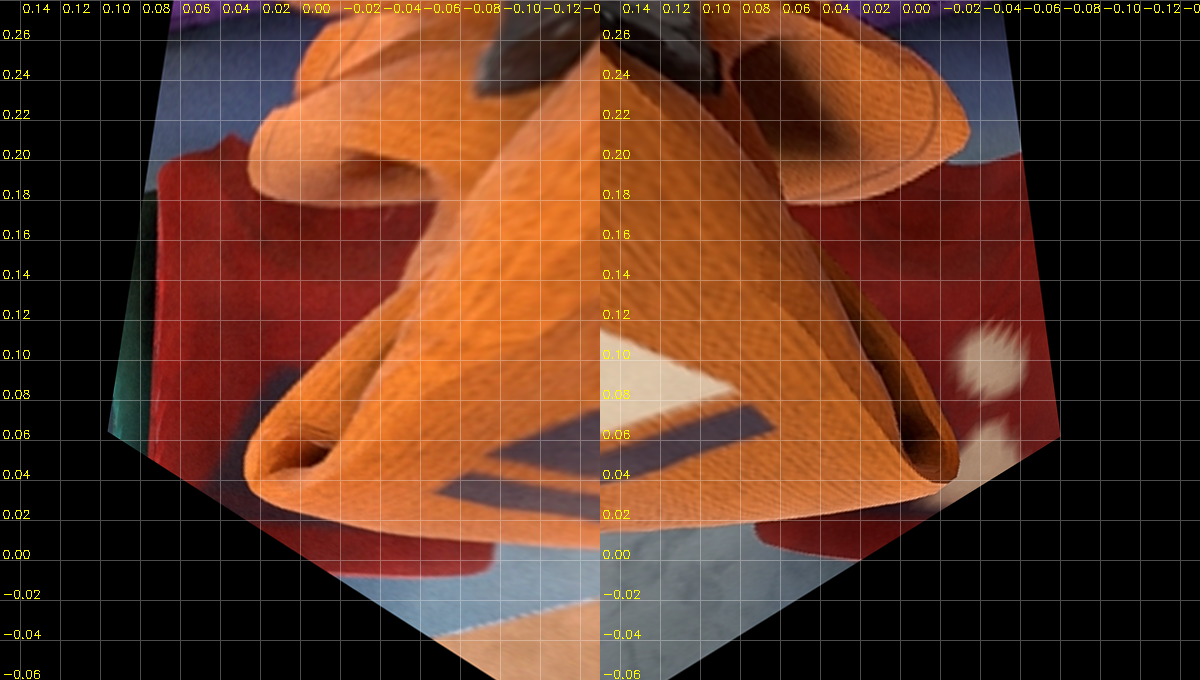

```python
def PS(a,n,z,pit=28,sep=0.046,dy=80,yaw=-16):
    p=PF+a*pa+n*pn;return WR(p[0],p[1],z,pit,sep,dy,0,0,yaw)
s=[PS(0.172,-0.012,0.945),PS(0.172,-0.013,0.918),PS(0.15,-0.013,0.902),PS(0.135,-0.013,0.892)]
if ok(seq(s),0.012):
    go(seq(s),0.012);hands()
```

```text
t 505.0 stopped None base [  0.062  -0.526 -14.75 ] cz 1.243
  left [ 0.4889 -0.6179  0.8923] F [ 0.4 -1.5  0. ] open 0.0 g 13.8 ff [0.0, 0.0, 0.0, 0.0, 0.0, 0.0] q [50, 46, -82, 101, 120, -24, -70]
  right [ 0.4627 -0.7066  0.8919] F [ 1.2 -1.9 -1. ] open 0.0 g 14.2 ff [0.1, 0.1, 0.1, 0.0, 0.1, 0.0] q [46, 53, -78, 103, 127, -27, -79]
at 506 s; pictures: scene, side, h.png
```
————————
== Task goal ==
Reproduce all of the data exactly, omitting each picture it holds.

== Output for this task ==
```python
def PS(a,n,z,pit=28,sep=0.046,dy=80,yaw=-16):
    p=PF+a*pa+n*pn;return WR(p[0],p[1],z,pit,sep,dy,0,0,yaw)
s=[PS(0.172,-0.012,0.945),PS(0.172,-0.013,0.918),PS(0.15,-0.013,0.902),PS(0.135,-0.013,0.892)]
if ok(seq(s),0.012):
    go(seq(s),0.012);hands()
```

```text
t 505.0 stopped None base [  0.062  -0.526 -14.75 ] cz 1.243
  left [ 0.4889 -0.6179  0.8923] F [ 0.4 -1.5  0. ] open 0.0 g 13.8 ff [0.0, 0.0, 0.0, 0.0, 0.0, 0.0] q [50, 46, -82, 101, 120, -24, -70]
  right [ 0.4627 -0.7066  0.8919] F [ 1.2 -1.9 -1. ] open 0.0 g 14.2 ff [0.1, 0.1, 0.1, 0.0, 0.1, 0.0] q [46, 53, -78, 103, 127, -27, -79]
at 506 s; pictures: scene, side, h.png
```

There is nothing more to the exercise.